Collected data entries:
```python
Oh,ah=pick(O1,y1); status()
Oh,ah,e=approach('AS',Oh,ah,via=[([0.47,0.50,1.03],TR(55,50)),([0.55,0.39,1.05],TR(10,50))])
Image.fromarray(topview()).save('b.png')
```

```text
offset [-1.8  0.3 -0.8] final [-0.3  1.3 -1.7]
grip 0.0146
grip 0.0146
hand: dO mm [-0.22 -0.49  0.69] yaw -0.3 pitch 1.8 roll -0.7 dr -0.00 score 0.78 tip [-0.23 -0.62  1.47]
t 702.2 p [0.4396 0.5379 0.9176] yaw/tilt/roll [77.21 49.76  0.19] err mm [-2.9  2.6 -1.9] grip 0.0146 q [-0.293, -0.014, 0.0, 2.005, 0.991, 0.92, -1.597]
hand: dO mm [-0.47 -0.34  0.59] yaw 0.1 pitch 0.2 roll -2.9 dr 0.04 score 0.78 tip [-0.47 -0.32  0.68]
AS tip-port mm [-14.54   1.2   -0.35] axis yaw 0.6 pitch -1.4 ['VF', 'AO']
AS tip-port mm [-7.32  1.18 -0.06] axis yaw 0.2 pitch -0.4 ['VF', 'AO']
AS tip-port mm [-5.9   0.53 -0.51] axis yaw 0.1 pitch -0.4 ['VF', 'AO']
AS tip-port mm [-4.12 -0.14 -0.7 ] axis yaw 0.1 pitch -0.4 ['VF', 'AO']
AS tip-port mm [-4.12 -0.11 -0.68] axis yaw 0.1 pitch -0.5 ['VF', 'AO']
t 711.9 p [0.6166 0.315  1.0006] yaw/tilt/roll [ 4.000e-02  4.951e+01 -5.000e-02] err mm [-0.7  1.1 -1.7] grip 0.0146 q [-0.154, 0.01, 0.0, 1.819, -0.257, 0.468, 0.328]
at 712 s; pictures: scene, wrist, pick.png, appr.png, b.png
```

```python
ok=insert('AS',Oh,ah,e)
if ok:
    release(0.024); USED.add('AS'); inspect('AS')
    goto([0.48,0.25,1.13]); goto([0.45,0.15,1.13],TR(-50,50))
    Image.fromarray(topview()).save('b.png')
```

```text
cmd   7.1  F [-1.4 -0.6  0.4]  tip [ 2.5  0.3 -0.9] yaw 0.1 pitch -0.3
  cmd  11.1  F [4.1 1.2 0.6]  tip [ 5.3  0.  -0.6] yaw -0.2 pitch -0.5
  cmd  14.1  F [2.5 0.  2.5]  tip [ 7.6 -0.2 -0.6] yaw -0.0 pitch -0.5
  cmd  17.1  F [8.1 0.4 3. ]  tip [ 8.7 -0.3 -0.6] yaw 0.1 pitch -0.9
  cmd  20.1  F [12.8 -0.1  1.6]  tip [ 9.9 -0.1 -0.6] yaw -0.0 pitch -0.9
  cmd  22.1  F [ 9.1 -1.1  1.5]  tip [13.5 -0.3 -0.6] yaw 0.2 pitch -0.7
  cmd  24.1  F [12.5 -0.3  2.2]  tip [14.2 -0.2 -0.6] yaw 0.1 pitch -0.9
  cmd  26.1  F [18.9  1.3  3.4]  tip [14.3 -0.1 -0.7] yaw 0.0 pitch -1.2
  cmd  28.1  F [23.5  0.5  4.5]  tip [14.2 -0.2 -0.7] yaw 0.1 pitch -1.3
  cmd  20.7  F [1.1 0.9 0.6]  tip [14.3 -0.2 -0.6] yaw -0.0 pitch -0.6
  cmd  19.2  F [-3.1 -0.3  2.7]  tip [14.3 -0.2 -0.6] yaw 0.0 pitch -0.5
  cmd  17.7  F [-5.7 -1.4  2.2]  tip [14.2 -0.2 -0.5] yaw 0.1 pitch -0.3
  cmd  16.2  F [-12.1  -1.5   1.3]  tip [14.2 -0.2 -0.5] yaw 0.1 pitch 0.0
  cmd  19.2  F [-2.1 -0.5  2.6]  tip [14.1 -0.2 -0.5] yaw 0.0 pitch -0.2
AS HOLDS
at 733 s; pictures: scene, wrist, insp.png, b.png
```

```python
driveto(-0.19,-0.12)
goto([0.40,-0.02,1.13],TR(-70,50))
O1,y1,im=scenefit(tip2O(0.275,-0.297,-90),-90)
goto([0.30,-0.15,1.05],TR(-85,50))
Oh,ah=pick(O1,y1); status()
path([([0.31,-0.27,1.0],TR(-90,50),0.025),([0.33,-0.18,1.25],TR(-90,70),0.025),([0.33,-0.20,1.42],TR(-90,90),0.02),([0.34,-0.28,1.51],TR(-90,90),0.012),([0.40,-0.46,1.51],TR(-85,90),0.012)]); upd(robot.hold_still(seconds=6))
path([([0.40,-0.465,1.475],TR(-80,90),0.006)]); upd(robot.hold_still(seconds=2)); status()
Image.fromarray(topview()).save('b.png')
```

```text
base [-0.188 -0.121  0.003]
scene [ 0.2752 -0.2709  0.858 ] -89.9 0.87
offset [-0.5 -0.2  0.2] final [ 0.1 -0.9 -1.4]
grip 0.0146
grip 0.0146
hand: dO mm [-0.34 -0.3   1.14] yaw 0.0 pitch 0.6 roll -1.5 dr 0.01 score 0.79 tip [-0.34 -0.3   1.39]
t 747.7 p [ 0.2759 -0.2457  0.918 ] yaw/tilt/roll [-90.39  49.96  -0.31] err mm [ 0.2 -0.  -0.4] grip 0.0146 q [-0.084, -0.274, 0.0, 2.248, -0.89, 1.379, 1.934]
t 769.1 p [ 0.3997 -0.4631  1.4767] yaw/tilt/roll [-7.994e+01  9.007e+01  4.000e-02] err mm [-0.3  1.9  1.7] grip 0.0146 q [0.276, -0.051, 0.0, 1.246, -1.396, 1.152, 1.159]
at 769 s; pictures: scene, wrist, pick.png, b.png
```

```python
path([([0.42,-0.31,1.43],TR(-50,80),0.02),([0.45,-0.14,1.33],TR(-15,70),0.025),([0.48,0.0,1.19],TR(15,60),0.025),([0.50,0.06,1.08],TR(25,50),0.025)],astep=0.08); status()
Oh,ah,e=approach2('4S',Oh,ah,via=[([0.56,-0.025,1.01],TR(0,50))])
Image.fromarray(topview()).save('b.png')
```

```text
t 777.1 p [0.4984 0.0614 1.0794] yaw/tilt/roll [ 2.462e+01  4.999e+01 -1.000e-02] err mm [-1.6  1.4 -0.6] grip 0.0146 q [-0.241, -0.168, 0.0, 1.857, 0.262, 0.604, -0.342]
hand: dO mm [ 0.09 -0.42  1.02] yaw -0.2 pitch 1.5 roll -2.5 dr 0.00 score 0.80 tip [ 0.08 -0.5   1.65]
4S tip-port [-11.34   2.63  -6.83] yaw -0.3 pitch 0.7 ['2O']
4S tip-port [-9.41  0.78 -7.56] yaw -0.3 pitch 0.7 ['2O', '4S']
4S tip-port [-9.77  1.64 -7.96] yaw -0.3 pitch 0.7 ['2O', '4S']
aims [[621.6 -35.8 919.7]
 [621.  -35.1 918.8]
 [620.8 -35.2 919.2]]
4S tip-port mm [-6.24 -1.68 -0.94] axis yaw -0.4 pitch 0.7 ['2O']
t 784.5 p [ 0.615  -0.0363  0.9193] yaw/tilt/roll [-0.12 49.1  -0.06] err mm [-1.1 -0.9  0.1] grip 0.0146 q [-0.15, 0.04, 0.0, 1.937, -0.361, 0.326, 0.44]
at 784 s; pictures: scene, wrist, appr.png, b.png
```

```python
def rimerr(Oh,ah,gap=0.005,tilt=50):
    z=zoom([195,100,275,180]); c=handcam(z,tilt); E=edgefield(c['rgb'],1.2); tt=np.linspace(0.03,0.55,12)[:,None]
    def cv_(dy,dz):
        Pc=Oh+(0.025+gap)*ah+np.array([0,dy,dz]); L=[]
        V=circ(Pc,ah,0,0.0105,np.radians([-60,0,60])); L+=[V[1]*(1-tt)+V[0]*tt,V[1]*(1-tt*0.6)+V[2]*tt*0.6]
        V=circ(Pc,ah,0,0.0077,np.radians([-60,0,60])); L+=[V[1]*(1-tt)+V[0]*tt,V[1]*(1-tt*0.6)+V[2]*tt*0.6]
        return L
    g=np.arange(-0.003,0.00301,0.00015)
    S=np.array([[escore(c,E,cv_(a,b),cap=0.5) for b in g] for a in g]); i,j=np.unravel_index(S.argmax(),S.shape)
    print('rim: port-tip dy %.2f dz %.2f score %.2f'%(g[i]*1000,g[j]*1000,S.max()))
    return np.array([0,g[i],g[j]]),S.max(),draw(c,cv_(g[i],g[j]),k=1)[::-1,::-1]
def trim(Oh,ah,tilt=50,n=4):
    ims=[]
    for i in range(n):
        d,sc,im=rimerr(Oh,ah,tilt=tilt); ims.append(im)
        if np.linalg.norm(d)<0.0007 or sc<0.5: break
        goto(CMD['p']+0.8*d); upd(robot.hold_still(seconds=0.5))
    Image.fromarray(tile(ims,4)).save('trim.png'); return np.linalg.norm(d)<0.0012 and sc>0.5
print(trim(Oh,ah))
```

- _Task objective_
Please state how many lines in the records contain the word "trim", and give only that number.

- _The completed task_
3